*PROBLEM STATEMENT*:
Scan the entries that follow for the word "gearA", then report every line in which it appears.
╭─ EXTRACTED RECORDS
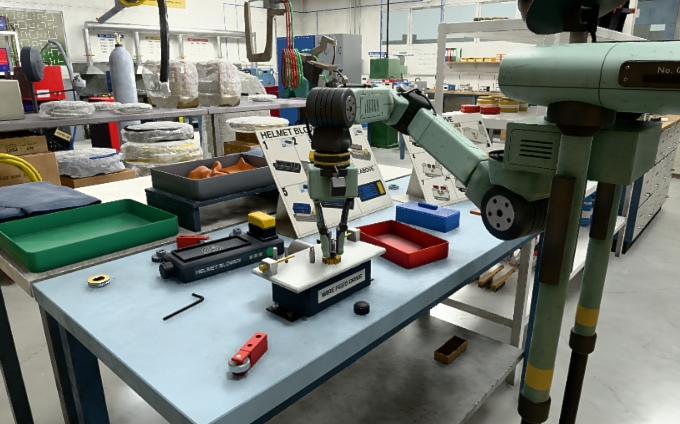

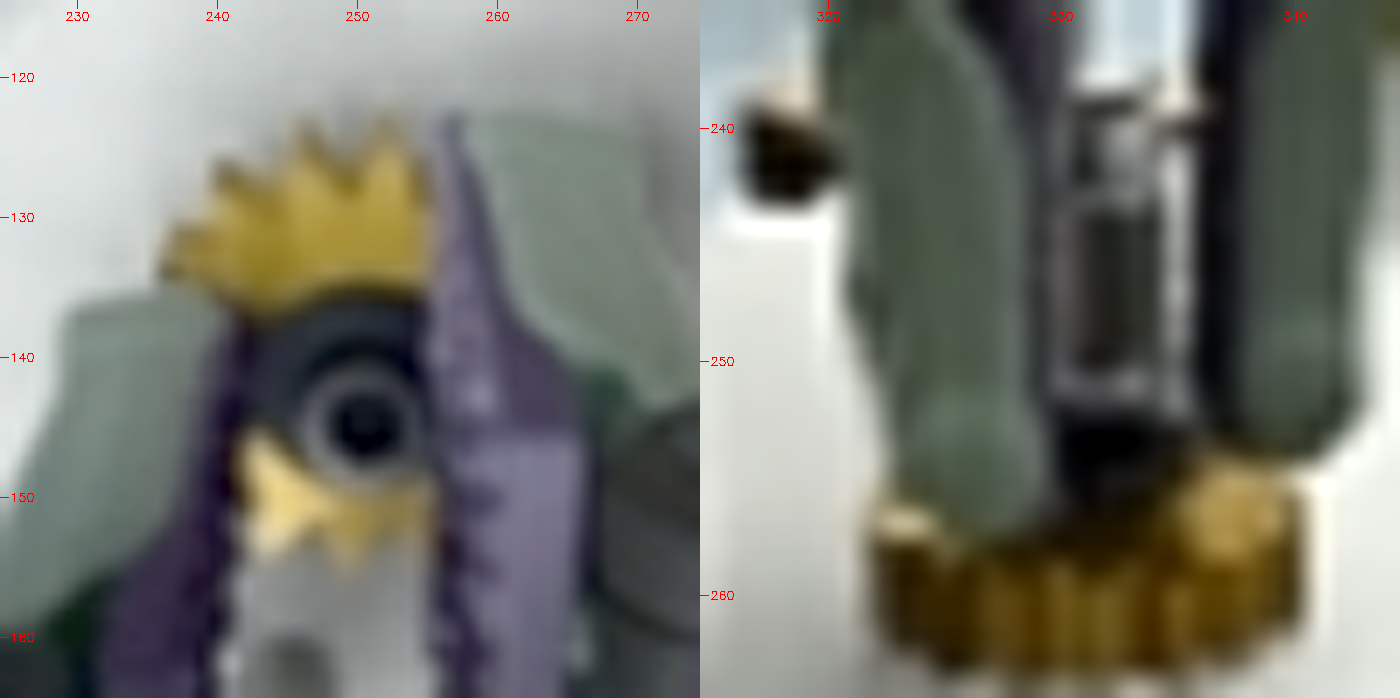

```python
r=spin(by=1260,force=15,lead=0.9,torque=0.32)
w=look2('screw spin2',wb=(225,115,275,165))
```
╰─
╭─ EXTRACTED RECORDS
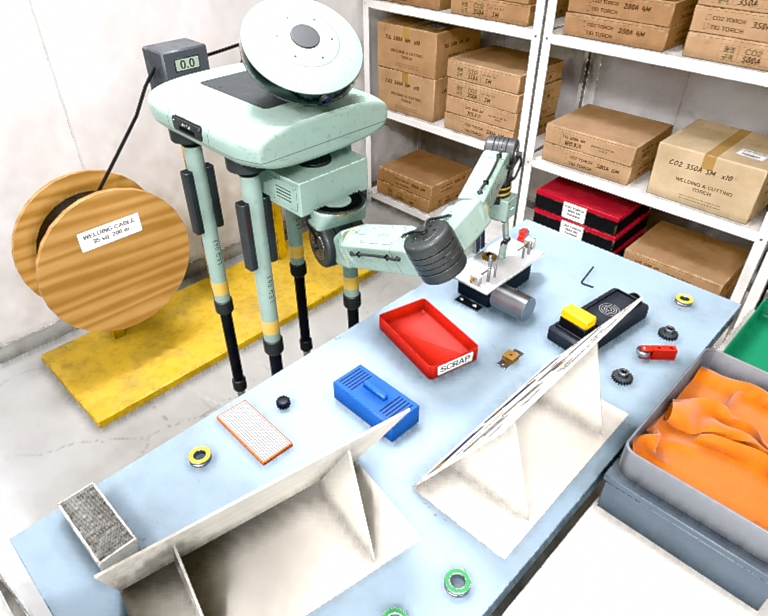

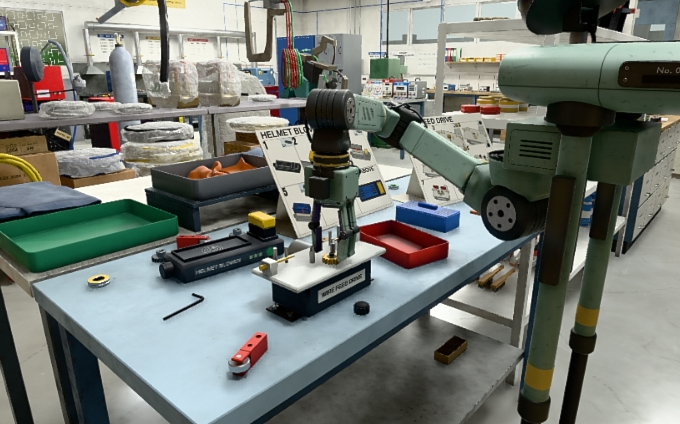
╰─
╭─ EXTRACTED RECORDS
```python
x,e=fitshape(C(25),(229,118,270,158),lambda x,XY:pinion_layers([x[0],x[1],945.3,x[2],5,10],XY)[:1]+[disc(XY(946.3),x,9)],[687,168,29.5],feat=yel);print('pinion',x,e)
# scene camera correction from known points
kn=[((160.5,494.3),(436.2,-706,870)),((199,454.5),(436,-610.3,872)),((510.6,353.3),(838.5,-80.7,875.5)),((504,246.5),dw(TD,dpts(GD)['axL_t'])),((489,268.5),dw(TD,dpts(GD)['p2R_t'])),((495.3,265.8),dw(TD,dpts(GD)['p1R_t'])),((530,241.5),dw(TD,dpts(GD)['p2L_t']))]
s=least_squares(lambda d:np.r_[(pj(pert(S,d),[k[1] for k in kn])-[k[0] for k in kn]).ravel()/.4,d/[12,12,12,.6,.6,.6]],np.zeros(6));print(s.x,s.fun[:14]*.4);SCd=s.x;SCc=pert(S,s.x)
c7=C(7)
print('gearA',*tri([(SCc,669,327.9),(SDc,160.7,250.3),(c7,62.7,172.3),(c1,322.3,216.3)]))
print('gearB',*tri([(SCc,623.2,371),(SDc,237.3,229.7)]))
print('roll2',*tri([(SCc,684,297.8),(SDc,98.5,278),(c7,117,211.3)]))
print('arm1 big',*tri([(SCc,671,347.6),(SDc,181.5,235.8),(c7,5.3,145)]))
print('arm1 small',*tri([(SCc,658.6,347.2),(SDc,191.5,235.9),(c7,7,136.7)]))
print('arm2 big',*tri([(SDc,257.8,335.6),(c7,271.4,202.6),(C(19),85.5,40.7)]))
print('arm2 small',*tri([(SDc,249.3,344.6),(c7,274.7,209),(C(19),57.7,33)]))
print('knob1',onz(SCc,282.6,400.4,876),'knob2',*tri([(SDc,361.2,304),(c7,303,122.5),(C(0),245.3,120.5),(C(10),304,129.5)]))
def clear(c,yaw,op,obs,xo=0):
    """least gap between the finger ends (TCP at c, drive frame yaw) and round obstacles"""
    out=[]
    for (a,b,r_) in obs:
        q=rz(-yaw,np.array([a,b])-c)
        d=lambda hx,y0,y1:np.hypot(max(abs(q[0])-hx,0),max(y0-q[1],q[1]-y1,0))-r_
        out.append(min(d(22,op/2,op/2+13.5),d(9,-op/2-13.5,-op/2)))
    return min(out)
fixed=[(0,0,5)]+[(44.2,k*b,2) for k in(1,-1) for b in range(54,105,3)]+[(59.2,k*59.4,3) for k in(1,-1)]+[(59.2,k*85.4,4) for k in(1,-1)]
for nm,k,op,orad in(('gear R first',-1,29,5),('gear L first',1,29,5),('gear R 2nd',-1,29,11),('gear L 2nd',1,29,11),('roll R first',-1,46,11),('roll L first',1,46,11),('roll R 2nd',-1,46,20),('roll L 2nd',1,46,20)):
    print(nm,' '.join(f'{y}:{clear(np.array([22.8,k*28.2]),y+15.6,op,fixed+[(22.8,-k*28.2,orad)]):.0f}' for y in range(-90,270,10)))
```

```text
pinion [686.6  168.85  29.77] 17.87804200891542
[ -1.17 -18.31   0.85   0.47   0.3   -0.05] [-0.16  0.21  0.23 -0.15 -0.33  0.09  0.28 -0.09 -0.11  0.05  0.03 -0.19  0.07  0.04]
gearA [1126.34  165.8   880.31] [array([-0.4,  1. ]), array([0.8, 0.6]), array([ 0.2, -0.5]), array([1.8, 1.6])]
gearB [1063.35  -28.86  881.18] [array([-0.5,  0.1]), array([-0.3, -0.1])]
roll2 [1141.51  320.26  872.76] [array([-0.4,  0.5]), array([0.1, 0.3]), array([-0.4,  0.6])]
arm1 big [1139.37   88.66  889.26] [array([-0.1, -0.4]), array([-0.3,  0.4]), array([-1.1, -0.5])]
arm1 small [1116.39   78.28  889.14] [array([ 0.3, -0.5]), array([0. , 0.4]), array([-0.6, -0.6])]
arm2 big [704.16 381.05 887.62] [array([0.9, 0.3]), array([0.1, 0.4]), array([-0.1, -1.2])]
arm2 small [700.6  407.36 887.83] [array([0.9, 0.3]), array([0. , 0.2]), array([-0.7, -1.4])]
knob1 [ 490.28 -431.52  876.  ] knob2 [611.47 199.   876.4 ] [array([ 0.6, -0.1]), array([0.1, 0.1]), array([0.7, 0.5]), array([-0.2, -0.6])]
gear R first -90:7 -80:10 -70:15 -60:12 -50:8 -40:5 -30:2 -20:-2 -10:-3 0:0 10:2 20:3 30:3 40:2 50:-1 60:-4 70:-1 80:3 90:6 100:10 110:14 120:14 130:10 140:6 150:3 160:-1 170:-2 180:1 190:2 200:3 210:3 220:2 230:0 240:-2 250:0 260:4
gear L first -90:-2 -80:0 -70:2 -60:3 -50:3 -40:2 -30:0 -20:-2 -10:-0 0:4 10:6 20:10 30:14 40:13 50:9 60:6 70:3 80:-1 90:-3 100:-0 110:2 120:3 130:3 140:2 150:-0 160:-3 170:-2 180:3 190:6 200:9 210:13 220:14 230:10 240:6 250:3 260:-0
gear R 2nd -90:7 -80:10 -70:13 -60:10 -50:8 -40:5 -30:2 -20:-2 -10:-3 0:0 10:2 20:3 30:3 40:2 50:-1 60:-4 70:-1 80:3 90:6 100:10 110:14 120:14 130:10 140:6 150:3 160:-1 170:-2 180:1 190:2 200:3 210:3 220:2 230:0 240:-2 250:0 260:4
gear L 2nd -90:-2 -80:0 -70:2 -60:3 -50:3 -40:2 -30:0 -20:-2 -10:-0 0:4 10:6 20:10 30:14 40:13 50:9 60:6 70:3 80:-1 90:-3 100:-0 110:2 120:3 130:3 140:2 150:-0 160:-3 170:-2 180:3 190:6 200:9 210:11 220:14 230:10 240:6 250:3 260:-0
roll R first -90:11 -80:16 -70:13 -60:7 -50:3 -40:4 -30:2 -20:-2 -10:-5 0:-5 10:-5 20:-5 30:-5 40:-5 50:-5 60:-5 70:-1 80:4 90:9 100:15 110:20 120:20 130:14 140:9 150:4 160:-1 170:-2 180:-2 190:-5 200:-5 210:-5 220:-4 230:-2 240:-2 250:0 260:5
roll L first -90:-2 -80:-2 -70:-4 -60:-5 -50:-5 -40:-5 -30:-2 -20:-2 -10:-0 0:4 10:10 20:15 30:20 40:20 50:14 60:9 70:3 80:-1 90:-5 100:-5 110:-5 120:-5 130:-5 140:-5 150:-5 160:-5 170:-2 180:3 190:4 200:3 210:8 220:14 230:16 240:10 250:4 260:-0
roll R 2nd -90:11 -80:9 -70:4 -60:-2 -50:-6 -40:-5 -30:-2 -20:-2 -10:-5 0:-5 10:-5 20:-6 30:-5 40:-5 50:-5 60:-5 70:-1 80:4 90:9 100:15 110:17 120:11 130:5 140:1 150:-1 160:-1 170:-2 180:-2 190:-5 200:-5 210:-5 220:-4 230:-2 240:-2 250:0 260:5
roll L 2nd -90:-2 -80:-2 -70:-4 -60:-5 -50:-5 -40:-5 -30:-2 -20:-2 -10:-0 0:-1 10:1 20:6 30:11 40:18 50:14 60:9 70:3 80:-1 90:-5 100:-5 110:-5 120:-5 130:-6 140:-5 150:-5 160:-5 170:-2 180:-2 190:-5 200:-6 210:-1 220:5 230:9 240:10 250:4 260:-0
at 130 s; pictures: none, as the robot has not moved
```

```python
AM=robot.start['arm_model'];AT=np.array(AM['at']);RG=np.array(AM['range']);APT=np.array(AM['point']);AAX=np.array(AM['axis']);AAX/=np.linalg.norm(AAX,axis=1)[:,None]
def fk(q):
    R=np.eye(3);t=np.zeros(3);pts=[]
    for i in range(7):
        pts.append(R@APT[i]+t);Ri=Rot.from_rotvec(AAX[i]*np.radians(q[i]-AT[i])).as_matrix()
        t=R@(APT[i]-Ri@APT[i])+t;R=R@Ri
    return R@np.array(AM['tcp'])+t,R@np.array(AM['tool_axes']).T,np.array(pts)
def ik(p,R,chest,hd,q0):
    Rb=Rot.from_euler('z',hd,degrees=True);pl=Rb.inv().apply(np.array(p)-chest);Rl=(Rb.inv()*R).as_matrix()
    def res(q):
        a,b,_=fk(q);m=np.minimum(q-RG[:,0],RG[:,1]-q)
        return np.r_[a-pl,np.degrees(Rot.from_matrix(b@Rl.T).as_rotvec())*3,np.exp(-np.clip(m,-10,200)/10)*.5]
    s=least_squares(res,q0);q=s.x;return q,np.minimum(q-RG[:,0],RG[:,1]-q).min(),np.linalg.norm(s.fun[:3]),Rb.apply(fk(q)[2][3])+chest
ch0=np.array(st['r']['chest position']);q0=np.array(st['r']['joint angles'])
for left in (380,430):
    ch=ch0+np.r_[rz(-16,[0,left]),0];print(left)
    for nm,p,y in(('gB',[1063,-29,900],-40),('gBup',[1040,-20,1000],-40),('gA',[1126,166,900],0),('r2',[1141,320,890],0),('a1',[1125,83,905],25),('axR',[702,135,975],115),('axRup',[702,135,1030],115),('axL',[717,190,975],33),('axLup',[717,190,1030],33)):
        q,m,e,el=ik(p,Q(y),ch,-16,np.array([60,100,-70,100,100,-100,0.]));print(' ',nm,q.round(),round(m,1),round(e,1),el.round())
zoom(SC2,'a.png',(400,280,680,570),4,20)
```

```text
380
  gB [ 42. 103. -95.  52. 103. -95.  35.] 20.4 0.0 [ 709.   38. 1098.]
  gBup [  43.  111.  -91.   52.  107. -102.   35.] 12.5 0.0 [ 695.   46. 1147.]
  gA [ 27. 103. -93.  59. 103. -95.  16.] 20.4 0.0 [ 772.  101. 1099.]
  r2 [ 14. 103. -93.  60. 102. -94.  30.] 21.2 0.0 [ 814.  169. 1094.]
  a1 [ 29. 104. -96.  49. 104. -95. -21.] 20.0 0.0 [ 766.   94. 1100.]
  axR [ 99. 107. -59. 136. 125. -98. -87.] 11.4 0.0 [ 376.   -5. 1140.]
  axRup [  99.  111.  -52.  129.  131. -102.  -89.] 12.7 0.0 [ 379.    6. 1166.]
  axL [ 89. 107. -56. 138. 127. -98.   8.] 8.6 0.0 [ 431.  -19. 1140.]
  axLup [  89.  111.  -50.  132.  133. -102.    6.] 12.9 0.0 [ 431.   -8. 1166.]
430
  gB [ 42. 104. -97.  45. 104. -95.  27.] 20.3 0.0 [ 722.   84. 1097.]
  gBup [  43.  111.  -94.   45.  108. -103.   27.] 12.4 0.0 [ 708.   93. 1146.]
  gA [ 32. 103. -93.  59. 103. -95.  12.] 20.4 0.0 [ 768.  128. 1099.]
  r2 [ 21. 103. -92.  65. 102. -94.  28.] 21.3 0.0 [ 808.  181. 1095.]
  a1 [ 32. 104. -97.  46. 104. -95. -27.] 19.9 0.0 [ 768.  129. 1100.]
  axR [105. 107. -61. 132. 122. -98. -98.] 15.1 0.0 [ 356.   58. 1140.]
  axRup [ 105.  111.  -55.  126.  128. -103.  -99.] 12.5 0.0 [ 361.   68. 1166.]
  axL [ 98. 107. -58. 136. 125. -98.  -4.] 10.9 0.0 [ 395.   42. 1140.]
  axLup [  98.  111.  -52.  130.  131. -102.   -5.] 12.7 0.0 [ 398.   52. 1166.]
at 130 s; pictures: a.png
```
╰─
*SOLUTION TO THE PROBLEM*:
print('gearA',*tri([(SCc,669,327.9),(SDc,160.7,250.3),(c7,62.7,172.3),(c1,322.3,216.3)]))
gearA [1126.34  165.8   880.31] [array([-0.4,  1. ]), array([0.8, 0.6]), array([ 0.2, -0.5]), array([1.8, 1.6])]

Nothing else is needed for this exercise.